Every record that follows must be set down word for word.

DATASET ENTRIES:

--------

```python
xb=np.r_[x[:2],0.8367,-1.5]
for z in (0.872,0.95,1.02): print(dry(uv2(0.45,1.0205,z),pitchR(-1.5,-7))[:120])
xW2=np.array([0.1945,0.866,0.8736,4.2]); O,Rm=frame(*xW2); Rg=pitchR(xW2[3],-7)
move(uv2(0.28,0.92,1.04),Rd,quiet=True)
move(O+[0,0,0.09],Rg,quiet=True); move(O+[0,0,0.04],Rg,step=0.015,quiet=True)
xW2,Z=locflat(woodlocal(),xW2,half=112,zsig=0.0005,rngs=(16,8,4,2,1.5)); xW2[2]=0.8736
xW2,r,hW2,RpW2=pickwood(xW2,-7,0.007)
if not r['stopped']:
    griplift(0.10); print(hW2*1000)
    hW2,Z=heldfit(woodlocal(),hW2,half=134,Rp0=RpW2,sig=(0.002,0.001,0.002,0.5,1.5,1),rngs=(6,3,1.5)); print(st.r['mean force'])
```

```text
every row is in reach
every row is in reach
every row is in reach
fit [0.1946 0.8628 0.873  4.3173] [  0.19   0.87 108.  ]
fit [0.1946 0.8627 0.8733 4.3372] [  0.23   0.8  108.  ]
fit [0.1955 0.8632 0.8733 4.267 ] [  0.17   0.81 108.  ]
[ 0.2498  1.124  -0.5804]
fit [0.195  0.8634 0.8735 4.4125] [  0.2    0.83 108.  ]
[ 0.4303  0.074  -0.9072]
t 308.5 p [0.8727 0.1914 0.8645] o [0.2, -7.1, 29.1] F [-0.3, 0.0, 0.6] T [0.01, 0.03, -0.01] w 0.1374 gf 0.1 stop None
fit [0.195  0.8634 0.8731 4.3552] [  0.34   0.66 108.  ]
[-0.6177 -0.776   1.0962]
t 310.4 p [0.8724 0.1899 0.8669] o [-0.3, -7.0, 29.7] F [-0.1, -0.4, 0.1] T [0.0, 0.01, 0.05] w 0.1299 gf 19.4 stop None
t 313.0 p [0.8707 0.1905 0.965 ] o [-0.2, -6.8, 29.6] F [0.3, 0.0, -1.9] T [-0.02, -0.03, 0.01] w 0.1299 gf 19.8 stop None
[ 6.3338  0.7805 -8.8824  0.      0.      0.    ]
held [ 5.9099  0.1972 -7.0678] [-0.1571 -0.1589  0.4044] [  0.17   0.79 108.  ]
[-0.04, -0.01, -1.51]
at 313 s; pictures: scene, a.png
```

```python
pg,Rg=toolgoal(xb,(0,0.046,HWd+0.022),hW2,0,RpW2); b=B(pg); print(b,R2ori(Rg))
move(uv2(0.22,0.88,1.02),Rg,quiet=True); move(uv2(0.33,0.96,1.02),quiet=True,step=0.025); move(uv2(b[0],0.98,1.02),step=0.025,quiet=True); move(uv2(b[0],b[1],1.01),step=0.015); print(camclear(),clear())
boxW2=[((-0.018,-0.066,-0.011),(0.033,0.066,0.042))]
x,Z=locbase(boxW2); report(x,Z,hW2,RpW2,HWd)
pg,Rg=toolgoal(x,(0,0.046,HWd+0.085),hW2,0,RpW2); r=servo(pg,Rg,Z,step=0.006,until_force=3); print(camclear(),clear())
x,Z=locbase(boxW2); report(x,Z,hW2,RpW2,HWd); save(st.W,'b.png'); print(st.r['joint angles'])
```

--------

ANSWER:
```python
xb=np.r_[x[:2],0.8367,-1.5]
for z in (0.872,0.95,1.02): print(dry(uv2(0.45,1.0205,z),pitchR(-1.5,-7))[:120])
xW2=np.array([0.1945,0.866,0.8736,4.2]); O,Rm=frame(*xW2); Rg=pitchR(xW2[3],-7)
move(uv2(0.28,0.92,1.04),Rd,quiet=True)
move(O+[0,0,0.09],Rg,quiet=True); move(O+[0,0,0.04],Rg,step=0.015,quiet=True)
xW2,Z=locflat(woodlocal(),xW2,half=112,zsig=0.0005,rngs=(16,8,4,2,1.5)); xW2[2]=0.8736
xW2,r,hW2,RpW2=pickwood(xW2,-7,0.007)
if not r['stopped']:
    griplift(0.10); print(hW2*1000)
    hW2,Z=heldfit(woodlocal(),hW2,half=134,Rp0=RpW2,sig=(0.002,0.001,0.002,0.5,1.5,1),rngs=(6,3,1.5)); print(st.r['mean force'])
```

```text
every row is in reach
every row is in reach
every row is in reach
fit [0.1946 0.8628 0.873  4.3173] [  0.19   0.87 108.  ]
fit [0.1946 0.8627 0.8733 4.3372] [  0.23   0.8  108.  ]
fit [0.1955 0.8632 0.8733 4.267 ] [  0.17   0.81 108.  ]
[ 0.2498  1.124  -0.5804]
fit [0.195  0.8634 0.8735 4.4125] [  0.2    0.83 108.  ]
[ 0.4303  0.074  -0.9072]
t 308.5 p [0.8727 0.1914 0.8645] o [0.2, -7.1, 29.1] F [-0.3, 0.0, 0.6] T [0.01, 0.03, -0.01] w 0.1374 gf 0.1 stop None
fit [0.195  0.8634 0.8731 4.3552] [  0.34   0.66 108.  ]
[-0.6177 -0.776   1.0962]
t 310.4 p [0.8724 0.1899 0.8669] o [-0.3, -7.0, 29.7] F [-0.1, -0.4, 0.1] T [0.0, 0.01, 0.05] w 0.1299 gf 19.4 stop None
t 313.0 p [0.8707 0.1905 0.965 ] o [-0.2, -6.8, 29.6] F [0.3, 0.0, -1.9] T [-0.02, -0.03, 0.01] w 0.1299 gf 19.8 stop None
[ 6.3338  0.7805 -8.8824  0.      0.      0.    ]
held [ 5.9099  0.1972 -7.0678] [-0.1571 -0.1589  0.4044] [  0.17   0.79 108.  ]
[-0.04, -0.01, -1.51]
at 313 s; pictures: scene, a.png
```

```python
pg,Rg=toolgoal(xb,(0,0.046,HWd+0.022),hW2,0,RpW2); b=B(pg); print(b,R2ori(Rg))
move(uv2(0.22,0.88,1.02),Rg,quiet=True); move(uv2(0.33,0.96,1.02),quiet=True,step=0.025); move(uv2(b[0],0.98,1.02),step=0.025,quiet=True); move(uv2(b[0],b[1],1.01),step=0.015); print(camclear(),clear())
boxW2=[((-0.018,-0.066,-0.011),(0.033,0.066,0.042))]
x,Z=locbase(boxW2); report(x,Z,hW2,RpW2,HWd)
pg,Rg=toolgoal(x,(0,0.046,HWd+0.085),hW2,0,RpW2); r=servo(pg,Rg,Z,step=0.006,until_force=3); print(camclear(),clear())
x,Z=locbase(boxW2); report(x,Z,hW2,RpW2,HWd); save(st.W,'b.png'); print(st.r['joint angles'])
```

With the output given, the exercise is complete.